First, we should qualify a bit of our math. In the past 12 months, Big Blue has announced 17 acquisitions. Included in that flurry of dealmaking is the purchase of a pair of public companies (Unica and Netezza), the pickup of a billion-dollar carve-out (the Sterling Commerce business from AT&T) and the acquisition of 14 privately held companies. IBM has not disclosed a single price for any of the more than dozen private companies it has snared since last October, even though some of them are costing the company – that is to say, its shareholders – several hundred million dollars a pop.

Nonetheless, we have estimates of the price tags of nine of the 14 deals. (These estimates have all been corroborated by at least two sources familiar with the transactions.) According to our estimates, more than half of the acquisitions (five of nine) cost IBM more than $200m each. Altogether, we estimate the nine deals set Big Blue back $2bn. That incomplete bill for the private company purchases is only slightly less than the $2.3bn that IBM disclosed it is spending on Unica and Netezza.

No celebration for this anniversary

Contact: Ben Kolada

One year ago, Equinix announced that it was acquiring Switch and Data in its largest-ever transaction. The deal gave Equinix an immediate presence in several new markets, and alleviated capacity constraints in existing ones. However, the acquired properties haven’t lived up to their expectations, and Equinix was forced to trim its revenue guidance as a result. (Equinix will provide more details on its Q3 results on Tuesday.)

With the revision, investors sliced $1.3bn (about 25%) in market value from the combined company. For perspective, that’s nearly twice the amount that Equinix paid for its rival.
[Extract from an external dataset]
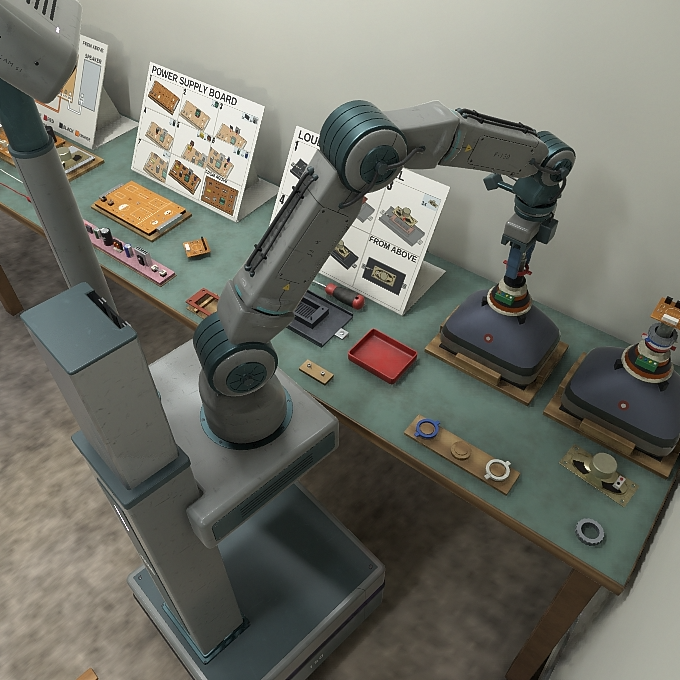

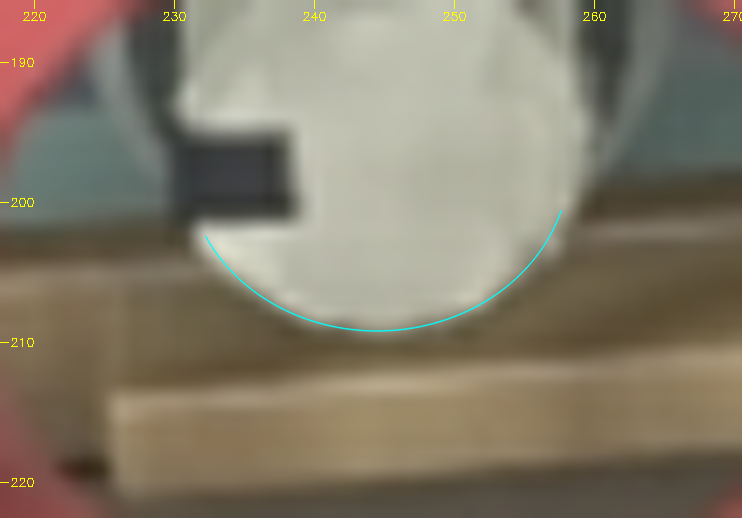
And it’s not as if the Internet infrastructure industry is anti-acquisition. Digital Realty Trust closed two major deals this year worth a combined $1.1bn. Meanwhile, its shares have climbed 20% since the year began, compared to the Nasdaq’s 8% return.

With its hands full on its consolidation play and the market having punished its stock, Equinix won’t be announcing another acquisition anytime soon. In fact, we wonder if Equinix might not be a seller before it once again returns as a buyer. We wouldn’t be surprised to see the company divest legacy Switch and Data assets that are outside its core footprint.
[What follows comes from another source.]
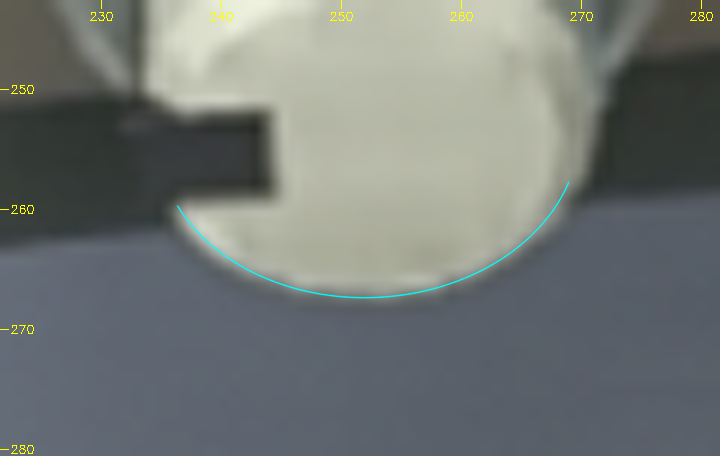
The thin air around Isilon

Contact: Brenon Daly

Regardless of the fact that Isilon Systems hasn’t traded on anything remotely connected to its underlying financial performance for a long time, the NAS vendor nonetheless reported third-quarter results earlier today. As these things go, it was a strong report: sales up 77% and a solid profit, reversing a year-ago loss.

The results pushed shares up about a buck to $28 each in mid-Thursday trading. That continues a run that has seen the stock nearly quadrupled so far this year, giving the storage company a mind-blowing valuation of nearly $1.8bn. The third-quarter report notwithstanding, much of that run has been spurred by acquisition speculation, with EMC reportedly in exclusive talks to acquire Isilon.
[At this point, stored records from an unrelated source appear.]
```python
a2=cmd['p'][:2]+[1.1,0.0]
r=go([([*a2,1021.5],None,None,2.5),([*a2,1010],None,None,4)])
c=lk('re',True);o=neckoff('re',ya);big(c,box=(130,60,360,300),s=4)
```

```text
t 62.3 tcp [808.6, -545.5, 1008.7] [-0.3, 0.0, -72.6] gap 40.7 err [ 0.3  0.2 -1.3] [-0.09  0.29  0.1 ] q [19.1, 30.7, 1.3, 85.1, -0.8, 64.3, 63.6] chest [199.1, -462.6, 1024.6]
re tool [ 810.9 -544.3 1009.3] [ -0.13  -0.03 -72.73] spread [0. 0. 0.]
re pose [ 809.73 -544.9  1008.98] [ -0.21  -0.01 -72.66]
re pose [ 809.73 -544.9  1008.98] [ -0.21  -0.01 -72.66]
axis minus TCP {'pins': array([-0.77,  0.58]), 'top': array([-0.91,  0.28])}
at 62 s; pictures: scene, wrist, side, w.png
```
To understand how detached Isilon’s valuation is from reality, consider this: For every dollar of earnings that Isilon is projected to bring in this year, investors are valuing that at $100. That’s right, a single greenback is worth almost 100 times that amount to Isilon’s market cap. Through the first three quarters of the year, Isilon posted GAAP net income of $7m. Even assuming that the company has a blowout fourth quarter, full-year 2010 earnings are still likely to come in below $20m. Meanwhile, its equity value continues to creep toward $2bn.

Even on a more conventional measure, Isilon’s valuation ratio is still highly inflated: For every dollar in sales the company brings in, investors are valuing that at $10. At an equity value of $1.8bn, Isilon is currently trading at 10 times current-year revenue, and almost eight times next year’s revenue. Keep in mind, too, that those valuations don’t take into account any acquisition premium that would undoubtedly figure into the deal. Every dollar that a bid comes in above Isilon’s current market price adds more than $75m to the company’s price tag. That’s assuming, of course, that a bid comes.